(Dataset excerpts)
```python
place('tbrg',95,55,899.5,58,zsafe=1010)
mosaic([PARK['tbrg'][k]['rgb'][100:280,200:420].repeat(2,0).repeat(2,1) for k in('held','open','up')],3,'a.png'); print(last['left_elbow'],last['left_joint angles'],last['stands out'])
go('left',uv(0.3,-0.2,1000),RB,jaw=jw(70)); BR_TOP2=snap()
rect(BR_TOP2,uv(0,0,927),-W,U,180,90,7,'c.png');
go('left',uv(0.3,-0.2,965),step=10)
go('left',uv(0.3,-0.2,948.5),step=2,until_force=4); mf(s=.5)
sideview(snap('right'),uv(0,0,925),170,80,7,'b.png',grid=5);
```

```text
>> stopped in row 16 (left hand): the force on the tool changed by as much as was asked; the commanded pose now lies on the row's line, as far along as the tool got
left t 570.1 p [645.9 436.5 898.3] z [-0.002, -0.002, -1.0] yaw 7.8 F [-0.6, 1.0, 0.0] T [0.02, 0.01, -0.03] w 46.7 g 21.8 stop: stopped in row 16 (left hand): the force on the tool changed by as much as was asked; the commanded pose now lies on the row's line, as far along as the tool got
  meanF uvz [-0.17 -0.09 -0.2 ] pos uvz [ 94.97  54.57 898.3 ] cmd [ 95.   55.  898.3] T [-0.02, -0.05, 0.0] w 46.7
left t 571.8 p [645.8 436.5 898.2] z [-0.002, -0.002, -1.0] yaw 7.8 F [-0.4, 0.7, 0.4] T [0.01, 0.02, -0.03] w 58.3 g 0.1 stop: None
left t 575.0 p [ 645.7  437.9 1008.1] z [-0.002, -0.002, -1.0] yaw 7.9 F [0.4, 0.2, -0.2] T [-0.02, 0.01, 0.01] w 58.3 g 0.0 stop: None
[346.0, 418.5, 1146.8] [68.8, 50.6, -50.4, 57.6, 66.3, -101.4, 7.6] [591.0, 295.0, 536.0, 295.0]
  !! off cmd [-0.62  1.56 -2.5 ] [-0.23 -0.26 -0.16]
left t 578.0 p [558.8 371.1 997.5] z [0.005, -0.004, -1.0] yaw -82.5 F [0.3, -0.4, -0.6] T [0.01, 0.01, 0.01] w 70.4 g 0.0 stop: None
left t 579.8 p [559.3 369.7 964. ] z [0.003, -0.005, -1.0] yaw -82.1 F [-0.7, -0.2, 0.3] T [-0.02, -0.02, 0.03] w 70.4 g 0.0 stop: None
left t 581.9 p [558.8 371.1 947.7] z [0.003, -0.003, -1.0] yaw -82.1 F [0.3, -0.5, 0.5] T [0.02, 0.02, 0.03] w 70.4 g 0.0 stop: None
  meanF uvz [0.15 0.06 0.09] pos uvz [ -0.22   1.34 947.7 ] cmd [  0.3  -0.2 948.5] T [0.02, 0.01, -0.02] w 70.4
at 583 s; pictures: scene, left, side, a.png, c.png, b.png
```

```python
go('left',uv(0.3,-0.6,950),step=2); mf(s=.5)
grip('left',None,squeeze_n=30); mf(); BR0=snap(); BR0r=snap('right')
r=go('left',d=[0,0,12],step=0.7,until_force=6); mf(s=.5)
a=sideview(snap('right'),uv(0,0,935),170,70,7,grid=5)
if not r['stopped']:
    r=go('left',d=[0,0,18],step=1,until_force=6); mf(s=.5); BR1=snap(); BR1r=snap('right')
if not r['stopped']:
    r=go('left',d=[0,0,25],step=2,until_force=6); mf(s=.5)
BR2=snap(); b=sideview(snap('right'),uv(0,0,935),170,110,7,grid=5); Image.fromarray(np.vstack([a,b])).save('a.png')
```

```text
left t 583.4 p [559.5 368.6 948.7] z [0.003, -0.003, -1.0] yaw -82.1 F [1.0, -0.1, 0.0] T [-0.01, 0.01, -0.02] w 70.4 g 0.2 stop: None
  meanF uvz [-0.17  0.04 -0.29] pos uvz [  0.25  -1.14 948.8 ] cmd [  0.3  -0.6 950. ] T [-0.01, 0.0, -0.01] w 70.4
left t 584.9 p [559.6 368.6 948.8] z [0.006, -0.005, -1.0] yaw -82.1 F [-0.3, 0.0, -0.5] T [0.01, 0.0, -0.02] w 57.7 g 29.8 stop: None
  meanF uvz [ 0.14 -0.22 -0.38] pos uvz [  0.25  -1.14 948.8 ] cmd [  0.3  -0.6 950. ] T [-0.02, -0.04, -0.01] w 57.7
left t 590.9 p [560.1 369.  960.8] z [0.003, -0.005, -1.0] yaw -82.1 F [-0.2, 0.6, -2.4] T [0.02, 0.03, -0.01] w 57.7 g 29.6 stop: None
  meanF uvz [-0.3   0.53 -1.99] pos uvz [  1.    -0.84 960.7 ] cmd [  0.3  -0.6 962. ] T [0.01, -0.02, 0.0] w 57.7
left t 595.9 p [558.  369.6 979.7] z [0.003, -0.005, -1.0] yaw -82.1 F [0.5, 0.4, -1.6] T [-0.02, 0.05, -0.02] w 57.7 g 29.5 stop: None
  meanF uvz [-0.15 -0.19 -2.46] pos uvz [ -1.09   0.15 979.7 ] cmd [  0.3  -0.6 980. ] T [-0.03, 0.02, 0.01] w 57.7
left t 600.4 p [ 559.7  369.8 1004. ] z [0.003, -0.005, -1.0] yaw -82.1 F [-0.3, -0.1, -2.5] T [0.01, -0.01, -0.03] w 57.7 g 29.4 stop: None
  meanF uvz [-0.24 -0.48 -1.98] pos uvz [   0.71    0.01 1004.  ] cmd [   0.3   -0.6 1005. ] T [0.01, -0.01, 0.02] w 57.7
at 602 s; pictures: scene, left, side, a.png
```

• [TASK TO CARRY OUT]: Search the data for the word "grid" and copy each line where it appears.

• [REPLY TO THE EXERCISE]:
sideview(snap('right'),uv(0,0,925),170,80,7,'b.png',grid=5);
a=sideview(snap('right'),uv(0,0,935),170,70,7,grid=5)
BR2=snap(); b=sideview(snap('right'),uv(0,0,935),170,110,7,grid=5); Image.fromarray(np.vstack([a,b])).save('a.png')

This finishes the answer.